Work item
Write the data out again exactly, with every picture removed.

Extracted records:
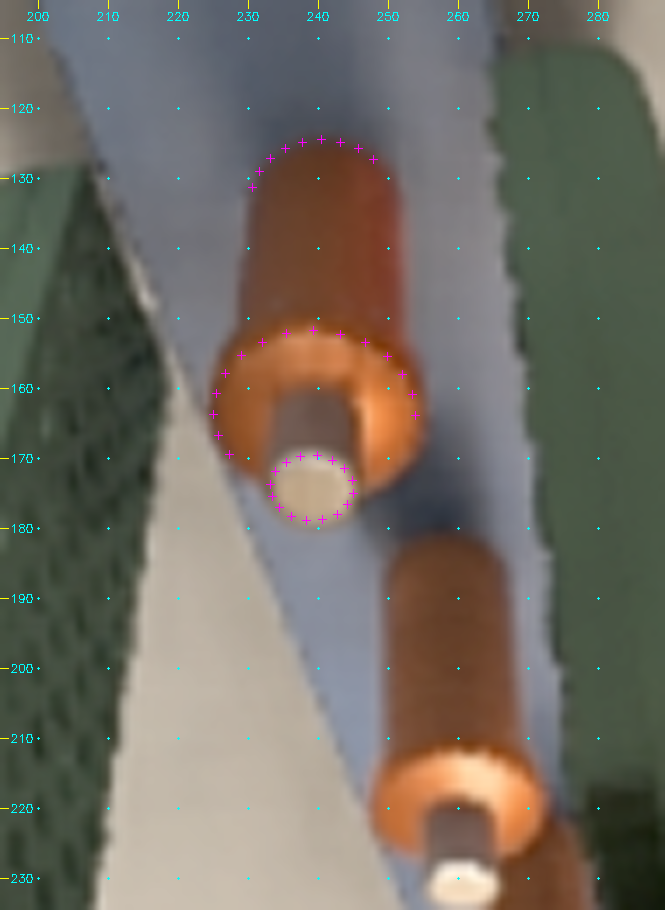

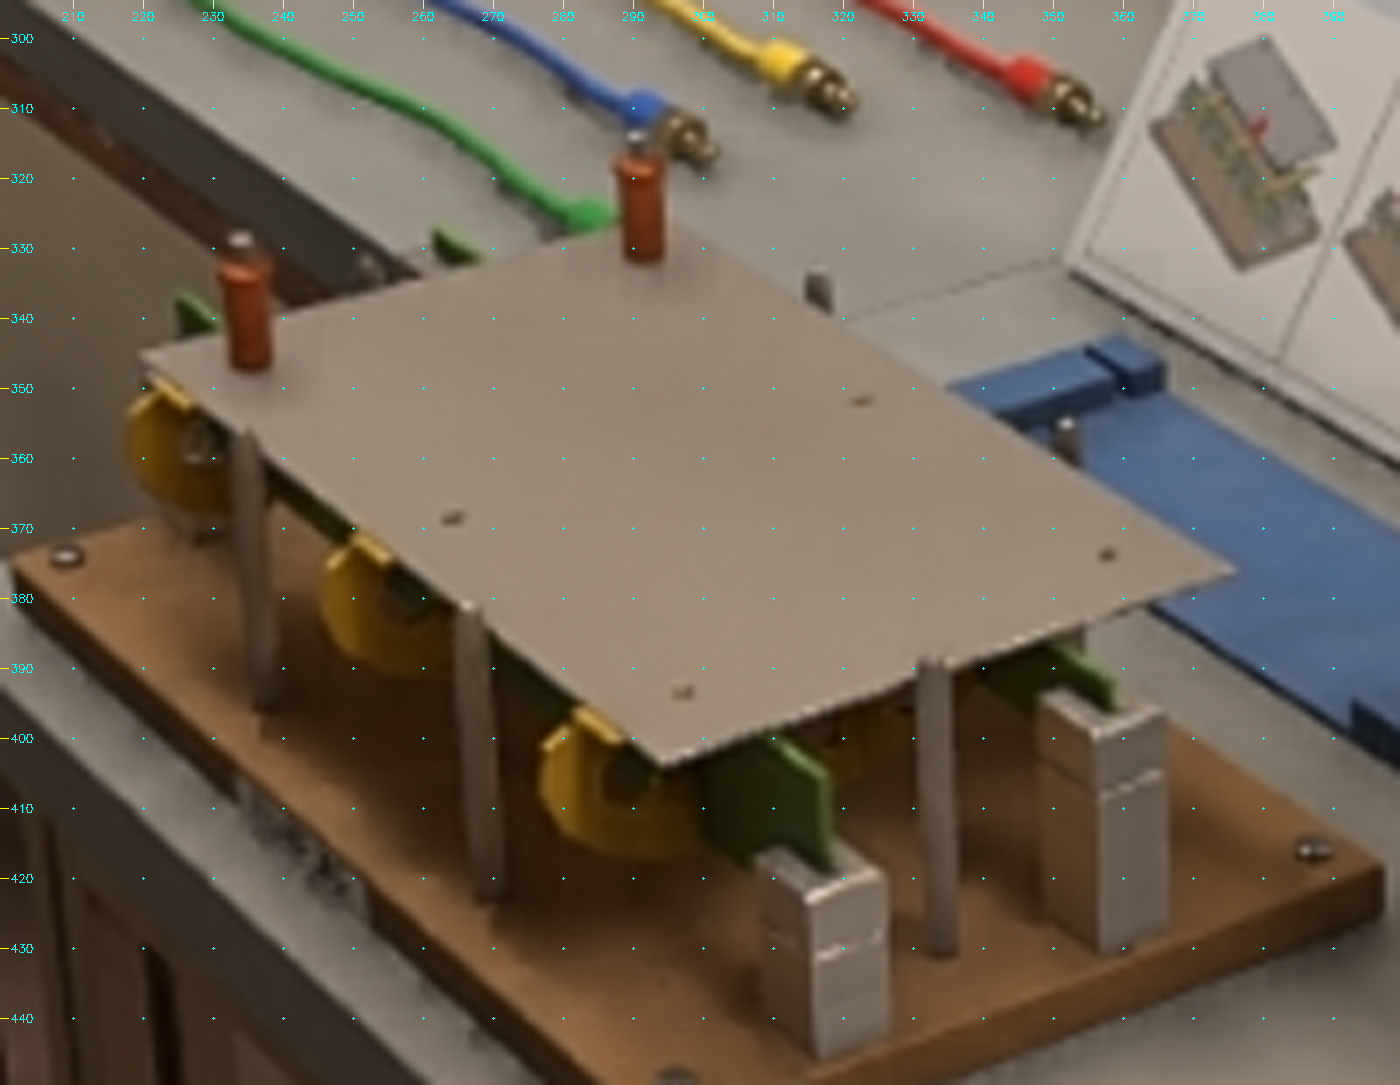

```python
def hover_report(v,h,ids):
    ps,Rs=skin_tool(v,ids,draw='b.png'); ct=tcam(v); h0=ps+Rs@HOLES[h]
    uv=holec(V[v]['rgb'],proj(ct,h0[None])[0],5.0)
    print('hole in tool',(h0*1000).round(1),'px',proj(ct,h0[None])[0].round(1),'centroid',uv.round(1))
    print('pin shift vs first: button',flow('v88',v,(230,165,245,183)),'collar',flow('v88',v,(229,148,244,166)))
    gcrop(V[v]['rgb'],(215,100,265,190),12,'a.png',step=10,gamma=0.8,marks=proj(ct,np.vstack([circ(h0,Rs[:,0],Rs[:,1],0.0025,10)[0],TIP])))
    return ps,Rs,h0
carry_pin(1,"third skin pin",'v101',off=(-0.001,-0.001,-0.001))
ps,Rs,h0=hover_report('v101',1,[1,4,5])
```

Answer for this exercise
```python
def hover_report(v,h,ids):
    ps,Rs=skin_tool(v,ids,draw='b.png'); ct=tcam(v); h0=ps+Rs@HOLES[h]
    uv=holec(V[v]['rgb'],proj(ct,h0[None])[0],5.0)
    print('hole in tool',(h0*1000).round(1),'px',proj(ct,h0[None])[0].round(1),'centroid',uv.round(1))
    print('pin shift vs first: button',flow('v88',v,(230,165,245,183)),'collar',flow('v88',v,(229,148,244,166)))
    gcrop(V[v]['rgb'],(215,100,265,190),12,'a.png',step=10,gamma=0.8,marks=proj(ct,np.vstack([circ(h0,Rs[:,0],Rs[:,1],0.0025,10)[0],TIP])))
    return ps,Rs,h0
carry_pin(1,"third skin pin",'v101',off=(-0.001,-0.001,-0.001))
ps,Rs,h0=hover_report('v101',1,[1,4,5])
```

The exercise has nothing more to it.